Ho iniziato tra il serio e il faceto, perché già di per sé la Nota sul rapporto tra intelligenza artificiale e intelligenza umana “Antiqua et nova” (pubblicata il 28 gennaio 2025 a firma congiunta dai Prefetti del Dicastero per la Dottrina della Fede e del Dicastero per la Cultura e l’Educazione), che mi ha dato spunto per questo articolo, non è probabilmente un documento di facile lettura, perlomeno per chi non nutre un particolare interesse nei confronti di questo argomento. Eppure la cosa dovrebbe riguardare tutti, in quanto – volenti o nolenti – viviamo nel mondo; e, nello specifico, ci troviamo in una società dove ormai tutto è automatizzato e dove lo sarà sempre più, dove l’IA (da qui in poi userò questa sigla per definire l’intelligenza artificiale) sta facendo passi da gigante, settimana dopo settimana. Non si può dire “a me non interessa, non voglio saperne nulla”, soprattutto e a maggior ragione se siamo cristiani. L’argomento va approfondito e il tutto ci deve necessariamente interpellare. Permettete di fare qualche riflessione insieme a voi? Ne vogliamo parlare qui, cercando di ragionarci quel tanto che serve per capire magari qualcosina in più? Benissimo, allora iniziamo!

Più intelligenza, meno artificiale: persona umana VS macchina

Partiamo anzitutto dal termine "intelligenza" - lasciando un attimo da parte "artificiale" - e dalla sua definizione: nel dizionario ho trovato che essa è la "facoltà umana di capire, pensare, giudicare". Il sostantivo deriva, infatti, dal verbo "intelligĕre", che significa "capire". Ora, già questo a me suscita delle domande: un pc, un server, un macchinario, per quanto sofisticato possa essere, ha realmente la capacità di "capire?" Il computer può pensare davvero, è in grado di giudicare, di decidere? La risposta data di getto è sicuramente: "no, non può! Impossibile!".

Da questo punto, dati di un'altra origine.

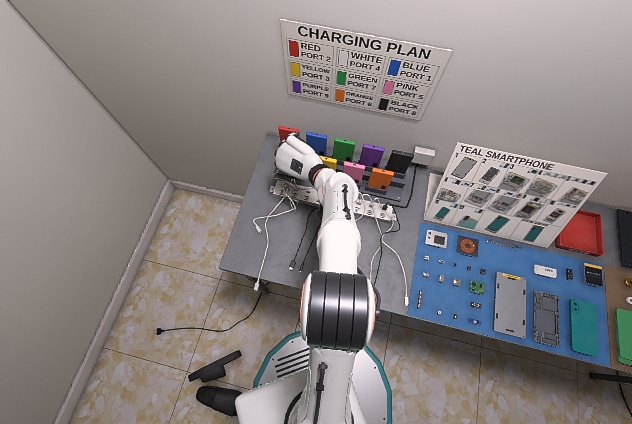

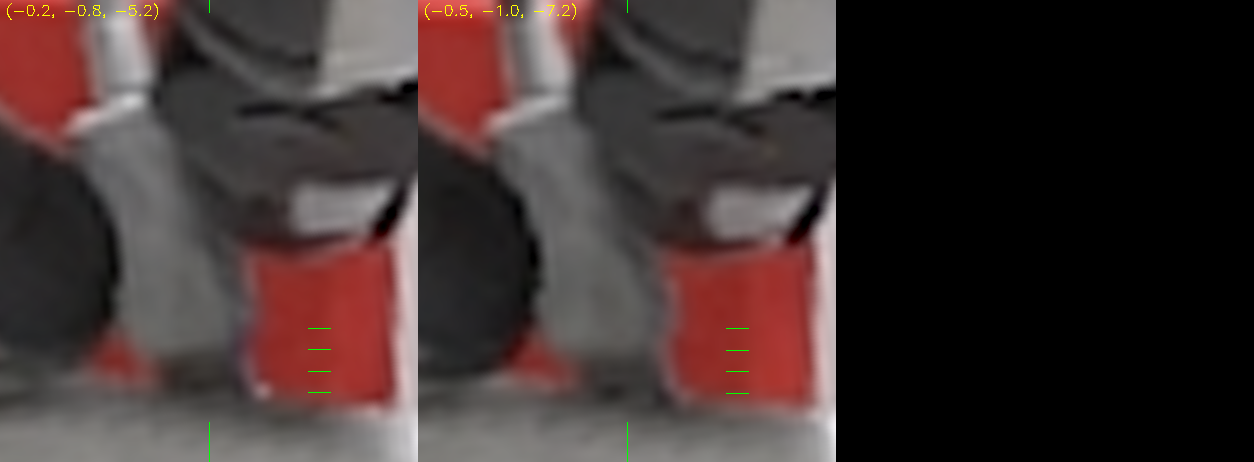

Eppure, chi tra voi ha un po' di dimestichezza con l'informatica, penso che se ha provato ad usare ChatGPT o altri "chatbot", una sorta di sgomento interiore lo abbia provato. Alla domanda "come puoi definirti?" – che già dà l'impressione di parlare con una persona umana – ChatGPT mi ha risposto: "Mi definirei come un assistente virtuale progettato per aiutare le persone a ottenere informazioni, risolvere problemi e completare attività in modo efficiente e mirato. Posso rispondere a domande, aiutare con la scrittura, fornire spiegazioni, creare contenuti e molto altro…". All’interrogazione successiva, che viene spontanea ("pensi di avere un'intelligenza?", che ho posto a mo' di sfida e di canzonatura), il chatbot mi ha risposto che, in un certo senso, sì, ha un'intelligenza, ma non come quella umana. Proprio qui, in questa sua risposta, sta il punto fondamentale, la differenza, il dato che non dobbiamo mai dimenticare, perché ci ricorda che, per quanto un computer possa sembrare molto più avanti rispetto alla persona umana, in realtà non lo sarà mai: "la mia 'intelligenza' si basa su algoritmi e dati preesistenti piuttosto che su pensieri o consapevolezza. Posso risolvere problemi, rispondere a domande e fare calcoli, ma non ho esperienze, emozioni o percezioni come un essere umano. In altre parole, la mia 'intelligenza' è funzionale e orientata all'assistenza, non cognitiva nel senso umano". Sospiro di sollievo… Le macchine non potranno mai prendere il posto della persona umana, mai. Non, almeno, nei rapporti interpersonali, questo è certo.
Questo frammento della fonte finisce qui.